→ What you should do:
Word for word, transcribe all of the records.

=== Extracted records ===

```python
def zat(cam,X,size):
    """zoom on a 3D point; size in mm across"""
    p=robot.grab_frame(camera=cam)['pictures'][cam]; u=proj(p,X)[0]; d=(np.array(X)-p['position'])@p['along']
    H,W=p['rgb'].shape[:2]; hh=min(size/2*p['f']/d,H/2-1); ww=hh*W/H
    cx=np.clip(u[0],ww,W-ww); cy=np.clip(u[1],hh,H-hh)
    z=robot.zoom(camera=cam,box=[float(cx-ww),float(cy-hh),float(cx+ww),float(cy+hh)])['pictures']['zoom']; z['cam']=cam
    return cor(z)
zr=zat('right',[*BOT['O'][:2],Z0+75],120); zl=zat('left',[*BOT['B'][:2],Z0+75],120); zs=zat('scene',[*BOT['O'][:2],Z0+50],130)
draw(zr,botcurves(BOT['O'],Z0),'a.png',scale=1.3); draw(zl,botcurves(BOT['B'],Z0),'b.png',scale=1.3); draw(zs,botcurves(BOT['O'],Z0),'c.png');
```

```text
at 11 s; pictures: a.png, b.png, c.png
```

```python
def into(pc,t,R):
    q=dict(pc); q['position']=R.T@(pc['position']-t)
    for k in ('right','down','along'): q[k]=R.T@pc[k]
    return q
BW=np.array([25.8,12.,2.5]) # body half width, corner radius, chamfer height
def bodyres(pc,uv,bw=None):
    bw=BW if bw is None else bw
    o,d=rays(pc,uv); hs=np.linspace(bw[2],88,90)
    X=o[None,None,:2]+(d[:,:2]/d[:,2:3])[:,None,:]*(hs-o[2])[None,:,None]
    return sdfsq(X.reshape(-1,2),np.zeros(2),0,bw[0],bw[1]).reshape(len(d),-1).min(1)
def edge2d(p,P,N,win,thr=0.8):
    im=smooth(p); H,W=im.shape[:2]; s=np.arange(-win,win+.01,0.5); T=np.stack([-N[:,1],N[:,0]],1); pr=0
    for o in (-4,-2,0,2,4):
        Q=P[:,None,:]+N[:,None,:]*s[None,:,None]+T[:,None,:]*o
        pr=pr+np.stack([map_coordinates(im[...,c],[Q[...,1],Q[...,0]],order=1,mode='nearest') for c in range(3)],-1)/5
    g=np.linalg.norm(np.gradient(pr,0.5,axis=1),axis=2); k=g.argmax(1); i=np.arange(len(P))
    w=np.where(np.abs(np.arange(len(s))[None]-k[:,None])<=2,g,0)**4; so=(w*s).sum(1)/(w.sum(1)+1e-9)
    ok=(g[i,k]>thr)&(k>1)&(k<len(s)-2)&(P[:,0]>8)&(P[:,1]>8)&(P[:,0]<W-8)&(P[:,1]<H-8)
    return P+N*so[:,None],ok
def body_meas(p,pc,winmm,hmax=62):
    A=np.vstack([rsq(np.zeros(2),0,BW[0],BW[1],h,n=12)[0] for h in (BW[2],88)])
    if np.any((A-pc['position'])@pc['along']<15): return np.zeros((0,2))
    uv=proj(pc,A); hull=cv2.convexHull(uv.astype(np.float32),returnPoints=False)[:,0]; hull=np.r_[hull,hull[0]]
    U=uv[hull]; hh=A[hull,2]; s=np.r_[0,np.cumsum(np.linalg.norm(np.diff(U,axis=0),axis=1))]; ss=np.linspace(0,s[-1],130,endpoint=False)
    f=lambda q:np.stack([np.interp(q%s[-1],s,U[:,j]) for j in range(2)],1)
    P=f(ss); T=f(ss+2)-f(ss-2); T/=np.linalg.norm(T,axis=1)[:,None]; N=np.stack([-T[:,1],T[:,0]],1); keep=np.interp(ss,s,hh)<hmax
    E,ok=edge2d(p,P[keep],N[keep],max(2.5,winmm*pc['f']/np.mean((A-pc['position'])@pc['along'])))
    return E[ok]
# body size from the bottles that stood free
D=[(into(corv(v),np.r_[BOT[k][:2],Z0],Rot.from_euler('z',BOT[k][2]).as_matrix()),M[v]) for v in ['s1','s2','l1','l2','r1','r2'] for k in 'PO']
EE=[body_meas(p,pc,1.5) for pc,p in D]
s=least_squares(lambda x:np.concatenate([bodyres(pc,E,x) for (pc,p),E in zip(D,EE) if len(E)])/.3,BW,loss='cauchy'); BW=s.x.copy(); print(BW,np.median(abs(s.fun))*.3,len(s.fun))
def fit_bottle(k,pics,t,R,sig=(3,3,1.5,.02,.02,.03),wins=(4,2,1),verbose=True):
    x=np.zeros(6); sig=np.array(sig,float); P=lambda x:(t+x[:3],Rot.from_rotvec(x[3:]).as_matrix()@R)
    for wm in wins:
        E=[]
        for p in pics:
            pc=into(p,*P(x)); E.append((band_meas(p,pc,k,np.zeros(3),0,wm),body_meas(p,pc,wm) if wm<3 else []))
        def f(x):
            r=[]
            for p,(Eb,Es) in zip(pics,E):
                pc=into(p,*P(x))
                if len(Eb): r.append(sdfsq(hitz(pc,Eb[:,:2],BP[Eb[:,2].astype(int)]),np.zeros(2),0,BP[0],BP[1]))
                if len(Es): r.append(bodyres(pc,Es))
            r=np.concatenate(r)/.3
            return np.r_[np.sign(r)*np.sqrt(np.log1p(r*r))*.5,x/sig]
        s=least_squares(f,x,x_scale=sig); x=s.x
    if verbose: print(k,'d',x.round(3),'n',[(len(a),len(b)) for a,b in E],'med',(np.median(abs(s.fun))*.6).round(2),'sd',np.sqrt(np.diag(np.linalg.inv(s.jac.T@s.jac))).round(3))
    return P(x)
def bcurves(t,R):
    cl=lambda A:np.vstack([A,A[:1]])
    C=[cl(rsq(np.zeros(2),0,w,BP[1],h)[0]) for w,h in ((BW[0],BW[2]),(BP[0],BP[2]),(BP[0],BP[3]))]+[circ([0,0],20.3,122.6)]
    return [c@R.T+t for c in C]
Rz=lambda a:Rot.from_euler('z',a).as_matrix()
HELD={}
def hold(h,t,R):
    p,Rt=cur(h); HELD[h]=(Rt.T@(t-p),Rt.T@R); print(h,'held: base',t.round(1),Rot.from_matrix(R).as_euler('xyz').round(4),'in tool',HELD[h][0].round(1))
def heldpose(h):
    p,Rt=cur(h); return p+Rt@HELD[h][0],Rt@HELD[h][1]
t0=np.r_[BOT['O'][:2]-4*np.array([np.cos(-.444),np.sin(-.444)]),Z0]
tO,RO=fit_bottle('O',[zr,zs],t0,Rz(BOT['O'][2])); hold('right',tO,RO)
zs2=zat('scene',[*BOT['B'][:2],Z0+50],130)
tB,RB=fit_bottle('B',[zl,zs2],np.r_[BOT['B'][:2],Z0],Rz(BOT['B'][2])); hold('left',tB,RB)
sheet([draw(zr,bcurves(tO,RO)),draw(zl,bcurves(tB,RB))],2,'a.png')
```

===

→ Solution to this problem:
```python
def zat(cam,X,size):
    """zoom on a 3D point; size in mm across"""
    p=robot.grab_frame(camera=cam)['pictures'][cam]; u=proj(p,X)[0]; d=(np.array(X)-p['position'])@p['along']
    H,W=p['rgb'].shape[:2]; hh=min(size/2*p['f']/d,H/2-1); ww=hh*W/H
    cx=np.clip(u[0],ww,W-ww); cy=np.clip(u[1],hh,H-hh)
    z=robot.zoom(camera=cam,box=[float(cx-ww),float(cy-hh),float(cx+ww),float(cy+hh)])['pictures']['zoom']; z['cam']=cam
    return cor(z)
zr=zat('right',[*BOT['O'][:2],Z0+75],120); zl=zat('left',[*BOT['B'][:2],Z0+75],120); zs=zat('scene',[*BOT['O'][:2],Z0+50],130)
draw(zr,botcurves(BOT['O'],Z0),'a.png',scale=1.3); draw(zl,botcurves(BOT['B'],Z0),'b.png',scale=1.3); draw(zs,botcurves(BOT['O'],Z0),'c.png');
```

```text
at 11 s; pictures: a.png, b.png, c.png
```

```python
def into(pc,t,R):
    q=dict(pc); q['position']=R.T@(pc['position']-t)
    for k in ('right','down','along'): q[k]=R.T@pc[k]
    return q
BW=np.array([25.8,12.,2.5]) # body half width, corner radius, chamfer height
def bodyres(pc,uv,bw=None):
    bw=BW if bw is None else bw
    o,d=rays(pc,uv); hs=np.linspace(bw[2],88,90)
    X=o[None,None,:2]+(d[:,:2]/d[:,2:3])[:,None,:]*(hs-o[2])[None,:,None]
    return sdfsq(X.reshape(-1,2),np.zeros(2),0,bw[0],bw[1]).reshape(len(d),-1).min(1)
def edge2d(p,P,N,win,thr=0.8):
    im=smooth(p); H,W=im.shape[:2]; s=np.arange(-win,win+.01,0.5); T=np.stack([-N[:,1],N[:,0]],1); pr=0
    for o in (-4,-2,0,2,4):
        Q=P[:,None,:]+N[:,None,:]*s[None,:,None]+T[:,None,:]*o
        pr=pr+np.stack([map_coordinates(im[...,c],[Q[...,1],Q[...,0]],order=1,mode='nearest') for c in range(3)],-1)/5
    g=np.linalg.norm(np.gradient(pr,0.5,axis=1),axis=2); k=g.argmax(1); i=np.arange(len(P))
    w=np.where(np.abs(np.arange(len(s))[None]-k[:,None])<=2,g,0)**4; so=(w*s).sum(1)/(w.sum(1)+1e-9)
    ok=(g[i,k]>thr)&(k>1)&(k<len(s)-2)&(P[:,0]>8)&(P[:,1]>8)&(P[:,0]<W-8)&(P[:,1]<H-8)
    return P+N*so[:,None],ok
def body_meas(p,pc,winmm,hmax=62):
    A=np.vstack([rsq(np.zeros(2),0,BW[0],BW[1],h,n=12)[0] for h in (BW[2],88)])
    if np.any((A-pc['position'])@pc['along']<15): return np.zeros((0,2))
    uv=proj(pc,A); hull=cv2.convexHull(uv.astype(np.float32),returnPoints=False)[:,0]; hull=np.r_[hull,hull[0]]
    U=uv[hull]; hh=A[hull,2]; s=np.r_[0,np.cumsum(np.linalg.norm(np.diff(U,axis=0),axis=1))]; ss=np.linspace(0,s[-1],130,endpoint=False)
    f=lambda q:np.stack([np.interp(q%s[-1],s,U[:,j]) for j in range(2)],1)
    P=f(ss); T=f(ss+2)-f(ss-2); T/=np.linalg.norm(T,axis=1)[:,None]; N=np.stack([-T[:,1],T[:,0]],1); keep=np.interp(ss,s,hh)<hmax
    E,ok=edge2d(p,P[keep],N[keep],max(2.5,winmm*pc['f']/np.mean((A-pc['position'])@pc['along'])))
    return E[ok]
# body size from the bottles that stood free
D=[(into(corv(v),np.r_[BOT[k][:2],Z0],Rot.from_euler('z',BOT[k][2]).as_matrix()),M[v]) for v in ['s1','s2','l1','l2','r1','r2'] for k in 'PO']
EE=[body_meas(p,pc,1.5) for pc,p in D]
s=least_squares(lambda x:np.concatenate([bodyres(pc,E,x) for (pc,p),E in zip(D,EE) if len(E)])/.3,BW,loss='cauchy'); BW=s.x.copy(); print(BW,np.median(abs(s.fun))*.3,len(s.fun))
def fit_bottle(k,pics,t,R,sig=(3,3,1.5,.02,.02,.03),wins=(4,2,1),verbose=True):
    x=np.zeros(6); sig=np.array(sig,float); P=lambda x:(t+x[:3],Rot.from_rotvec(x[3:]).as_matrix()@R)
    for wm in wins:
        E=[]
        for p in pics:
            pc=into(p,*P(x)); E.append((band_meas(p,pc,k,np.zeros(3),0,wm),body_meas(p,pc,wm) if wm<3 else []))
        def f(x):
            r=[]
            for p,(Eb,Es) in zip(pics,E):
                pc=into(p,*P(x))
                if len(Eb): r.append(sdfsq(hitz(pc,Eb[:,:2],BP[Eb[:,2].astype(int)]),np.zeros(2),0,BP[0],BP[1]))
                if len(Es): r.append(bodyres(pc,Es))
            r=np.concatenate(r)/.3
            return np.r_[np.sign(r)*np.sqrt(np.log1p(r*r))*.5,x/sig]
        s=least_squares(f,x,x_scale=sig); x=s.x
    if verbose: print(k,'d',x.round(3),'n',[(len(a),len(b)) for a,b in E],'med',(np.median(abs(s.fun))*.6).round(2),'sd',np.sqrt(np.diag(np.linalg.inv(s.jac.T@s.jac))).round(3))
    return P(x)
def bcurves(t,R):
    cl=lambda A:np.vstack([A,A[:1]])
    C=[cl(rsq(np.zeros(2),0,w,BP[1],h)[0]) for w,h in ((BW[0],BW[2]),(BP[0],BP[2]),(BP[0],BP[3]))]+[circ([0,0],20.3,122.6)]
    return [c@R.T+t for c in C]
Rz=lambda a:Rot.from_euler('z',a).as_matrix()
HELD={}
def hold(h,t,R):
    p,Rt=cur(h); HELD[h]=(Rt.T@(t-p),Rt.T@R); print(h,'held: base',t.round(1),Rot.from_matrix(R).as_euler('xyz').round(4),'in tool',HELD[h][0].round(1))
def heldpose(h):
    p,Rt=cur(h); return p+Rt@HELD[h][0],Rt@HELD[h][1]
t0=np.r_[BOT['O'][:2]-4*np.array([np.cos(-.444),np.sin(-.444)]),Z0]
tO,RO=fit_bottle('O',[zr,zs],t0,Rz(BOT['O'][2])); hold('right',tO,RO)
zs2=zat('scene',[*BOT['B'][:2],Z0+50],130)
tB,RB=fit_bottle('B',[zl,zs2],np.r_[BOT['B'][:2],Z0],Rz(BOT['B'][2])); hold('left',tB,RB)
sheet([draw(zr,bcurves(tO,RO)),draw(zl,bcurves(tB,RB))],2,'a.png')
```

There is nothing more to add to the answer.